Although the growth of the private for-profit sector and managed care has improved the accessibility of substance abuse treatment throughout the 1990s, we assume, but cannot prove, that these gains are limited to insured or affluent patients (Wheeler and Nahra 2000; Zuvekas 2001). Sufficient treatment capacity appears to exist in many private for-profit programs to allow “treatment on demand,” but accessibility problems seem to persist among programs that care for the indigent. This finding is concerning because addiction is a disease whose very nature induces indigence: addicted patients frequently lose their jobs and their health insurance, their homes, and the support of their families.

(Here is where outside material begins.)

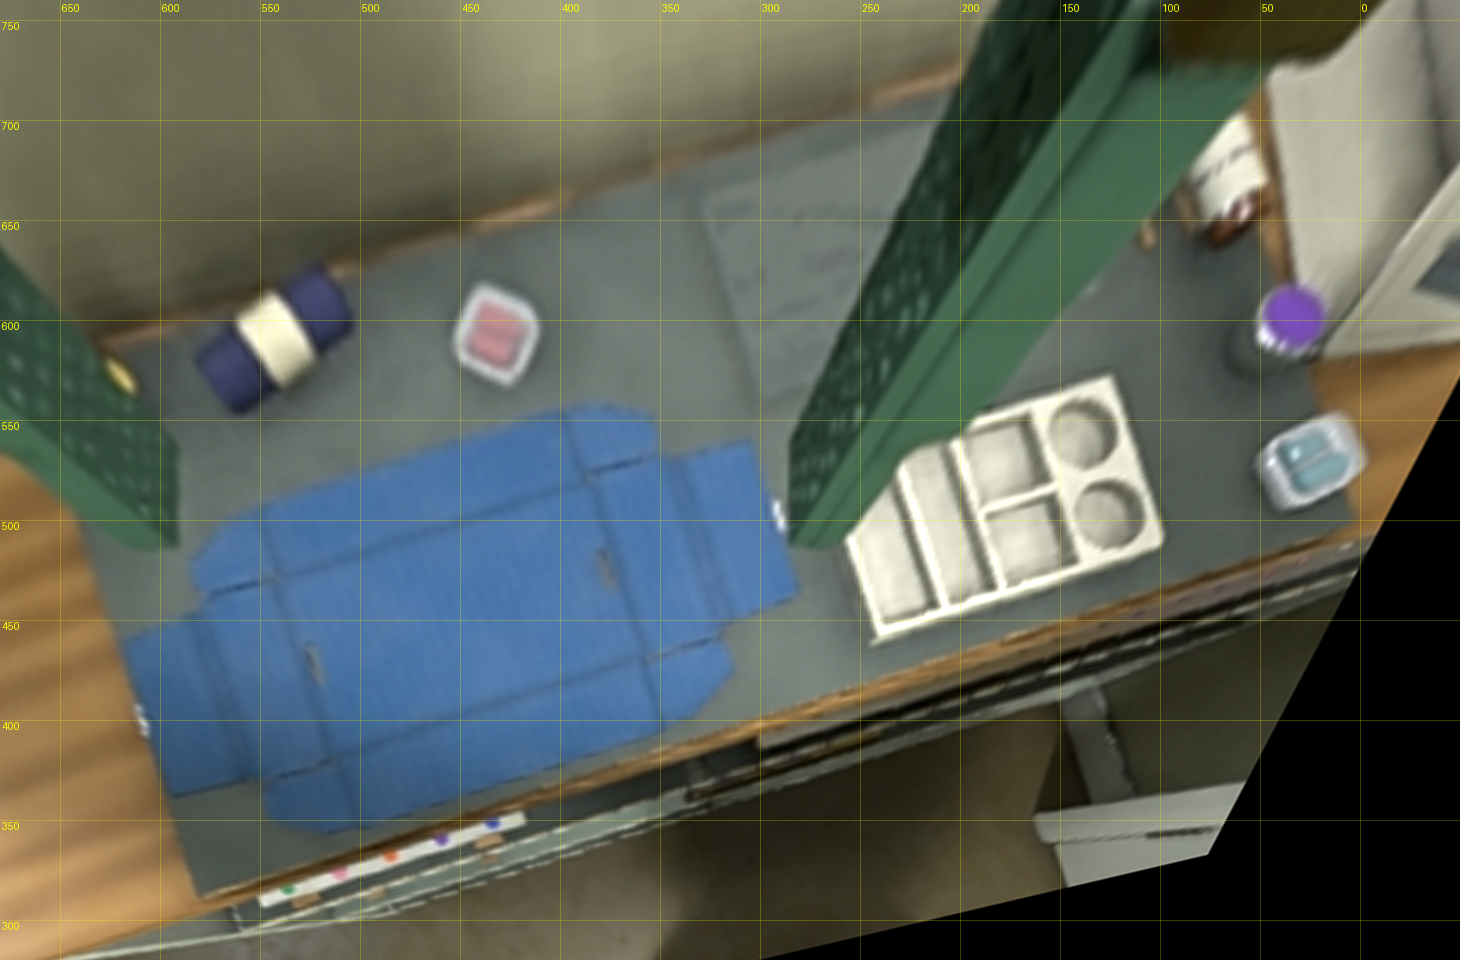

Opioid-dependent patients who seek methadone maintenance appear to face even greater barriers—a greater likelihood both of being turned away and of waiting. Expansion of the accessibility of methadone maintenance poses unique challenges, because regulatory barriers and community opposition have limited methadone clinic growth in the United States. Current efforts to expand opioid maintenance capacity in the United States therefore focus on the promise of opioid maintenance therapy in physicians' offices as a way to reduce stigma and free scarce slots in methadone specialty clinics for less stable patients (Clark 2001; Fiellin and O'Connor 2002). Future research should determine whether this strategy is successful in expanding the accessibility of opioid maintenance therapy.

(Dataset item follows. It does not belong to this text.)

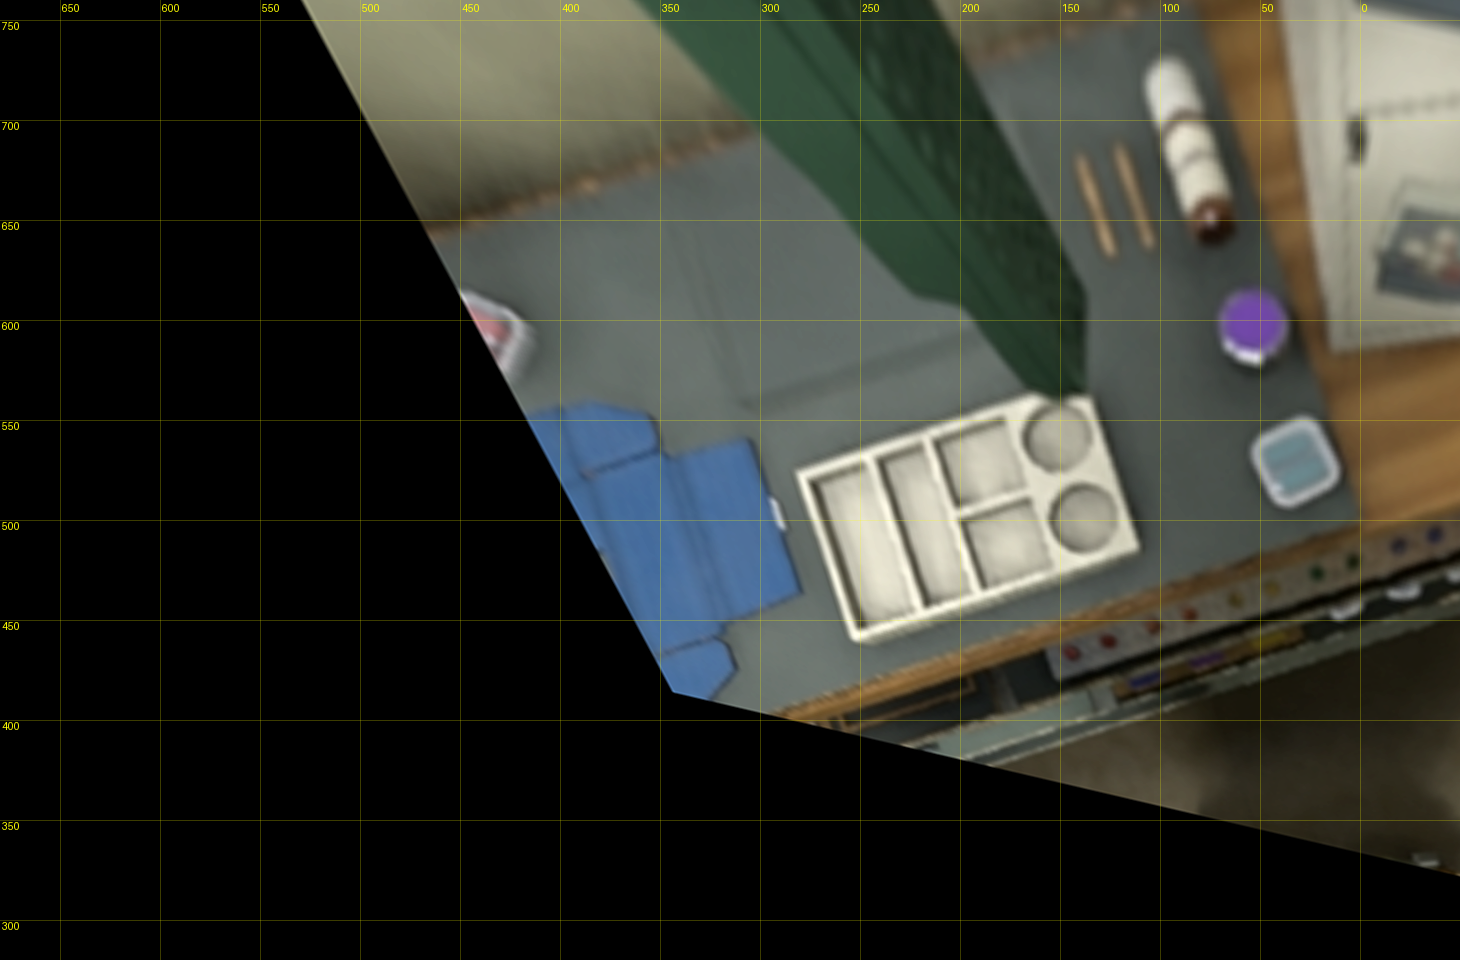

As part of their separate initiatives to enhance treatment accessibility, San Francisco and Baltimore have both achieved dramatic and sustained increases in funding for substance abuse programming, which have augmented public treatment capacity (Guydish et al. 2000; Drug Strategies 2000; Gleghorn 2002). Entry into publicly funded treatment within 48 hours of request has been difficult to attain (Drug Strategies 2000), but these “treatment on demand” initiatives have been associated with decreases in drug-related emergency visits from 1996 to 2001, unintentional poisonings (primarily heroin overdose), and hospital admissions for injection-related soft tissue infections (Gleghorn 2002; Substance Abuse and Mental Health Services Administration 2002). Future studies should examine the present study's implication that universal insurance for private addiction treatment might be a reasonable alternative to block grants and expansion of public treatment slots as a means of improving treatment accessibility. Whether greater accessibility of addiction treatment improves community-level substance use, risky behavior, and other social outcomes, such as crime, also warrants further investigation (Sibthorpe et al. 1996).

Footnotes

This research was supported by grants nos. 1K08-DA00320 and 5R01-DA03272 from the National Institute on Drug Abuse (NIDA). Dr. Friedmann is a Generalist Physician Faculty Scholar of the Robert Wood Johnson Foundation. The views expressed here are the authors' and not necessarily those of NIDA or the Robert Wood Johnson Foundation. Preliminary findings were presented at the Symposium on Addiction Treatment Entry, American Public Health Association 128th Annual Meeting and Exposition, November 13, 2000, Boston, MA. The Institutional Review Boards of the Biological Sciences Division of the University of Chicago and Rhode Island Hospital approved this research.